Percy was a local backward chap, who knocked on the back door when your coal had been delivered, and for just two shillings, would shovel the whole ton into the coalhouse.


In 1951 we bought the property from the National Coal Board for three hundred pounds, with an acre of garden, and the first thing my parents did was to take out a loan for another hundred pounds, so we could have electricity installed.


Traders came to the door then, the local farmer brought our milk, and a travelling general store on wheels, built on an old Morris lorry, carried everything, from paraffin to gas mantles, along with pots and pans.


Twice a week my father and I would go to the radio shop in town, and take the 'accumulator' off the radio set tobe charged, and bring back a couple of flat battery packs,so we could listen to the BBC.

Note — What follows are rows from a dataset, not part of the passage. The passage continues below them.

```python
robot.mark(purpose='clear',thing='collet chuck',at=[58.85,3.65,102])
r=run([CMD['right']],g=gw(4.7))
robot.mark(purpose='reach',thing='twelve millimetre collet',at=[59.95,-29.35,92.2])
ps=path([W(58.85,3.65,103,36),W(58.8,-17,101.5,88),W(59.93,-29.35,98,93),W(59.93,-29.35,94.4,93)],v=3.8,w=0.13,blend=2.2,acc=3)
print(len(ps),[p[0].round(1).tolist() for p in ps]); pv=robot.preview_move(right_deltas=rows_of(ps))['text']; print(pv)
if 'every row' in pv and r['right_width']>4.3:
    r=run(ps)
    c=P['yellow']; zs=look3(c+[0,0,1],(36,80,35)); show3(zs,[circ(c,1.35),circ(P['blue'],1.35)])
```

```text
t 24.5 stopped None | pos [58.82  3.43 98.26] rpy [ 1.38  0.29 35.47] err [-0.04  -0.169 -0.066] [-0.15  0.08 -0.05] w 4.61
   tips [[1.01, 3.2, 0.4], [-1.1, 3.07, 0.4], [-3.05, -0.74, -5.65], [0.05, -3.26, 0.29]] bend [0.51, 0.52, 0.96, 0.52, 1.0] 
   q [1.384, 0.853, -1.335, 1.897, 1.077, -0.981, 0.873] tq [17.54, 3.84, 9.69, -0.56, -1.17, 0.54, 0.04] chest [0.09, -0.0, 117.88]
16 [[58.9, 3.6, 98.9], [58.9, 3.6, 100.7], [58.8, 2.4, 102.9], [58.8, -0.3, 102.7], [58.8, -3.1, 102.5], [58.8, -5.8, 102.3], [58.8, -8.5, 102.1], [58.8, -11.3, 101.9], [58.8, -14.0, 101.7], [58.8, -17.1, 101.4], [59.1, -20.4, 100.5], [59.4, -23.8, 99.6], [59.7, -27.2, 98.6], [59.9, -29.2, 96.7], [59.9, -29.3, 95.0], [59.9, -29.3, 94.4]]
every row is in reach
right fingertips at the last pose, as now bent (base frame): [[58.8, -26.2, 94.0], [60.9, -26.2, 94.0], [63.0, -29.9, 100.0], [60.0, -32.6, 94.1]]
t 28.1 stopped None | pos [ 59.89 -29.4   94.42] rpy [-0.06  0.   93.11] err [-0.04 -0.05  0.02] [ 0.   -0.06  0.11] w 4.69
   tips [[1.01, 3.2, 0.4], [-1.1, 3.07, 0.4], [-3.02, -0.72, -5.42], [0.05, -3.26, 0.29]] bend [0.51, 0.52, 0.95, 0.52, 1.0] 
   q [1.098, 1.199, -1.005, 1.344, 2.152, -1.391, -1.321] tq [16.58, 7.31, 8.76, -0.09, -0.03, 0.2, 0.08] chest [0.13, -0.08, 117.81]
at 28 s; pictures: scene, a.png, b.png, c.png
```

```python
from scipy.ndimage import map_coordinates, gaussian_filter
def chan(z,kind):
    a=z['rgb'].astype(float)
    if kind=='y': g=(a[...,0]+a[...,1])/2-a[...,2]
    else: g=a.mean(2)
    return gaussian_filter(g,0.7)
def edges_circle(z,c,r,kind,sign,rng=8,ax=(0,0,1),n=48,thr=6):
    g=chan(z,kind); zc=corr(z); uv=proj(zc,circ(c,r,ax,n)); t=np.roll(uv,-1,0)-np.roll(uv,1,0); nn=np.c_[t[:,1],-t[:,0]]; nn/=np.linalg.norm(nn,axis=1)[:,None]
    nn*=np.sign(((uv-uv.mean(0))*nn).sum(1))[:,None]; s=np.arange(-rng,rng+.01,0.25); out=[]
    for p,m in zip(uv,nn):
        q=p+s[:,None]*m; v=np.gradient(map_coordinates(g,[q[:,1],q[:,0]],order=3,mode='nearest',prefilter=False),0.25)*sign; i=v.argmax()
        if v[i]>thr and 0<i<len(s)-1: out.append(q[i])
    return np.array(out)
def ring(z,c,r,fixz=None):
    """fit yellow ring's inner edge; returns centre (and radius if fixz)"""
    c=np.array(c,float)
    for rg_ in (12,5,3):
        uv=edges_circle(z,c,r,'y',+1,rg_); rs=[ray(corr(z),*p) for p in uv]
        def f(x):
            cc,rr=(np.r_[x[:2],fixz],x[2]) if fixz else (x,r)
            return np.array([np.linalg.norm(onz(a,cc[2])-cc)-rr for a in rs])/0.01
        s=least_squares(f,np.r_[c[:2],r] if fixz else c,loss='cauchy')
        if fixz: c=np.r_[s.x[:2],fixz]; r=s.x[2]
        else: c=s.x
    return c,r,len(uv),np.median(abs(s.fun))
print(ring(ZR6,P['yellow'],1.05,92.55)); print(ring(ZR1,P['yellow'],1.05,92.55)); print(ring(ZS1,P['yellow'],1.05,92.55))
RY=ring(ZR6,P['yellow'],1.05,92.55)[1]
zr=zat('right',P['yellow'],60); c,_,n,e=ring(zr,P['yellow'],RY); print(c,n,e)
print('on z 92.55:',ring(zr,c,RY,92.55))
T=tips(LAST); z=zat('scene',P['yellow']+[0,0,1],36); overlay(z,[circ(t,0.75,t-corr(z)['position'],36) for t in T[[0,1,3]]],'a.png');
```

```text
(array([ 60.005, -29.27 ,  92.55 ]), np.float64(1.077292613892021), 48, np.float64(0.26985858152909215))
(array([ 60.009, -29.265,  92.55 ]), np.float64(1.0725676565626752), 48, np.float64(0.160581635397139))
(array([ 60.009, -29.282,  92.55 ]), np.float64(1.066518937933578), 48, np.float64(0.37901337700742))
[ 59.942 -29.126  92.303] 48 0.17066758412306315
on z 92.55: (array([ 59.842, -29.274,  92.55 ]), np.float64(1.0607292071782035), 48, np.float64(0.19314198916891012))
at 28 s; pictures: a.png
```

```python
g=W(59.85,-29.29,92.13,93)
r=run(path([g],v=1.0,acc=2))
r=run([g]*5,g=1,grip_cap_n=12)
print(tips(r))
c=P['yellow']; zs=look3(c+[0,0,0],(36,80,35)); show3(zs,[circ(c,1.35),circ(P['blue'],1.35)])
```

Then we invested in an upstairs bathroom, so we didn't have to cross the yard to the outside lavatory as they were called. People were friendlier then, and we could go to town and leave the door shut, but not locked, and thingswould be the same on return.


On Sunday nights our next door but one neighbour would come and collect another child and myself, and with her boy, would give us a bath each, put on our pyjamas, and take us back home.


Every Friday morning we went to the clinic to collect twotins of 'National Dried Milk', a bottle of Cod Liver Oil, and a bottle of Concentrated Orange Juice.


In sixty-two years I've watched the family grow up, with memories of a wonderful mother who helped us all when we needed it. Recollections of sorrow, but lots of joy and happiness, as the years rolled by.


I realised just how much I would miss the old home two years ago, when I was told I had cancer, but I had hope and faith that I would come through. I'm not expecting to ever leave here, except of course when my time comes.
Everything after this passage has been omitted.